Members of Yugoslavia’s former Karadjordjevic royal family are also participating in the inheritance discussion, demanding assets that they claim once belonged to the dynasty.

Their lawyer, Zoran Zivanovic, told BIRN that he was also expecting the final decision next year.

“It is hard to expect a decision within 15 days, because this is a very large court case and requires a lot of work,” Zivanovic said.

Josip Broz Tito and Haile Selassie, Ethiopianin emperor, in Koper in 1959 | Photo: Wikimedia commons

The judiciary has not succeeded in settling Tito’s estate since his death in 1980.

Some of his property, including villas and expensive cars, went to the states formed after the disintegration of Yugoslavia; some was stolen and the fate of the rest has yet to be decided.

The initial inheritance case was launched on the request of Tito’s now deceased son Zarko Broz in 1983.

Yugoslavia’s Fourth Municipal Court issued a decision on the division of the assets in 1989, but Jovanka Broz, Tito’s widow, refused to accept it.

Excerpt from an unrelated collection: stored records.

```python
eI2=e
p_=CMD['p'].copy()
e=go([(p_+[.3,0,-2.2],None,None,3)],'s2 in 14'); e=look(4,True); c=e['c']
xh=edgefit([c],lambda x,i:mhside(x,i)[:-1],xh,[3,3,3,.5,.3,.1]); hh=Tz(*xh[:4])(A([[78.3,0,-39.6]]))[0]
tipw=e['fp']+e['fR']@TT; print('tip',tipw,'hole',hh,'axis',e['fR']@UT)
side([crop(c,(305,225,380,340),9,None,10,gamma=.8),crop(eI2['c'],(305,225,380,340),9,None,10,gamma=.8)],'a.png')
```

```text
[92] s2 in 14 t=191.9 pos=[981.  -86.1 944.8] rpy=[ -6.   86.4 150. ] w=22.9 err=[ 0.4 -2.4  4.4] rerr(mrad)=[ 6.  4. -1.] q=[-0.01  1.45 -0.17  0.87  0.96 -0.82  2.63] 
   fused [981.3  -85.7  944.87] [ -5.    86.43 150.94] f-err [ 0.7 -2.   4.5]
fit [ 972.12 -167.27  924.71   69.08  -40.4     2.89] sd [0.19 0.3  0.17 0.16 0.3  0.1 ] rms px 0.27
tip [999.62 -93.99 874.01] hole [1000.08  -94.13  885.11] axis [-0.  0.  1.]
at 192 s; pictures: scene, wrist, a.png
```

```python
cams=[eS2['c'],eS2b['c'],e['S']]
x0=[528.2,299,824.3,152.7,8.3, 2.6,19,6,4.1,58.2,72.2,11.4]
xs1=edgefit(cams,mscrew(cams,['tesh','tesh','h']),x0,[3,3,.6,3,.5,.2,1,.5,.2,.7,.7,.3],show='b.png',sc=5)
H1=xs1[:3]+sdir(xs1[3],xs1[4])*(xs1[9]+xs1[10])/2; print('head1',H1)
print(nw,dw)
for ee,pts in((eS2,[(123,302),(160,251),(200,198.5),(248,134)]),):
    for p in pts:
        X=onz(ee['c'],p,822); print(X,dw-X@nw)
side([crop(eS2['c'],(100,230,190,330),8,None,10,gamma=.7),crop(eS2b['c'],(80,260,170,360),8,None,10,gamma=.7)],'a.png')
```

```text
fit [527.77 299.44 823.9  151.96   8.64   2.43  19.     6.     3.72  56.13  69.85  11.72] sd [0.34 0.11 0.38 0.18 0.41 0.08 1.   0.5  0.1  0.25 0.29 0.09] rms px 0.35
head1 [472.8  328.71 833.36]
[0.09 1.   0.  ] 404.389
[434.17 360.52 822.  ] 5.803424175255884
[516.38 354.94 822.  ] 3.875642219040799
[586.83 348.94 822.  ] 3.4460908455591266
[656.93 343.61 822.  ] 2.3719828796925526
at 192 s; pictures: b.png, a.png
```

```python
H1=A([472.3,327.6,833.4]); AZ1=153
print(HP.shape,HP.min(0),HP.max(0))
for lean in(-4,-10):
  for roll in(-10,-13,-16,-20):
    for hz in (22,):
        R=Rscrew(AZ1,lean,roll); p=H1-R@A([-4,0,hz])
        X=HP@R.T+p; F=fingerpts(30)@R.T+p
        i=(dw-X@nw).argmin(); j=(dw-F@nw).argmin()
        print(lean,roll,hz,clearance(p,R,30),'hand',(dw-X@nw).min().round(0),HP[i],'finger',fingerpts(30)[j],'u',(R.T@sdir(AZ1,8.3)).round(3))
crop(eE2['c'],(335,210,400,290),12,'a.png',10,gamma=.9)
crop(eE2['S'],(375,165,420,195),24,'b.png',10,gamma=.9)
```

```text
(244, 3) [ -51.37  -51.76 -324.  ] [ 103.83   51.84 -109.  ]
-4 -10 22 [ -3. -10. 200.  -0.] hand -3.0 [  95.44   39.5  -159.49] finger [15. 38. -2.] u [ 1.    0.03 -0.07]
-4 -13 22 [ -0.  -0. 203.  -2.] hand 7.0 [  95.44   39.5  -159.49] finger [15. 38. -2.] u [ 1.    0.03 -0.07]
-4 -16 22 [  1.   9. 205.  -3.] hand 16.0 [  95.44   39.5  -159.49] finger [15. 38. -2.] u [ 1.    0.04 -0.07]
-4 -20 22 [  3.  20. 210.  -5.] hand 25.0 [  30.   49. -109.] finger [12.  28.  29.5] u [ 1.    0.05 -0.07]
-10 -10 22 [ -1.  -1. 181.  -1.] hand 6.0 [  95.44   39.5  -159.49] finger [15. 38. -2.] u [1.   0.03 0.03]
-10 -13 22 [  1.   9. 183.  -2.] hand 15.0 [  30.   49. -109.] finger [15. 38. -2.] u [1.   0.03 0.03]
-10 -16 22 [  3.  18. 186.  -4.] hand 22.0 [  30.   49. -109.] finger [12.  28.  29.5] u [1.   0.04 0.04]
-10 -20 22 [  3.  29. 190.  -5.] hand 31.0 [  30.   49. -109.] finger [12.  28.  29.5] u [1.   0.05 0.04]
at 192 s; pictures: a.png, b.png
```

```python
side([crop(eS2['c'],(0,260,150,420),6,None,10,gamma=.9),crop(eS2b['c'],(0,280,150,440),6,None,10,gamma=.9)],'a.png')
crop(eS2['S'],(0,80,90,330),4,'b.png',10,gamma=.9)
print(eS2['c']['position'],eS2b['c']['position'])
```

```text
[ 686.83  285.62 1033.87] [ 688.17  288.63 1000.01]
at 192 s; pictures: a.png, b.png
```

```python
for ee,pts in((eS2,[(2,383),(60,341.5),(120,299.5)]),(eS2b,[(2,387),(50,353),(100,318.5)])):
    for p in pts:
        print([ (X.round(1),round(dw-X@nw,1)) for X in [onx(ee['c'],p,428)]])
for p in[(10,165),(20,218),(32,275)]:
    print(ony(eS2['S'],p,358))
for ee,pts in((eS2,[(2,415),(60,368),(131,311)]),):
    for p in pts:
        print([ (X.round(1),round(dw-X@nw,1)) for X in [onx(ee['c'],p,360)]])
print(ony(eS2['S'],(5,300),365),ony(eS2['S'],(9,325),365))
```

The Constitutional Court in 2000 declared the law on the management of Tito’s assets unconstitutional and initiated the current court case, which is now coming to an end.

Tito ruled Yugoslavia from 1945 to his death in 1980, after leading the Partisan struggle during World War II, and some still view his time in office with nostalgia.

Because of his non-aligned diplomatic stance, he was also admired by many in the West as a benign dictator, and was praised for maintaining peaceful coexistence between the peoples of Yugoslavia.

Yugoslavia was the only socialist country to successfully escape from the Soviet Union’s dominance, splitting with Stalin in 1948 to pursue a neutral foreign policy during the Cold War. The country fell apart just over ten years after Tito’s death in 1980.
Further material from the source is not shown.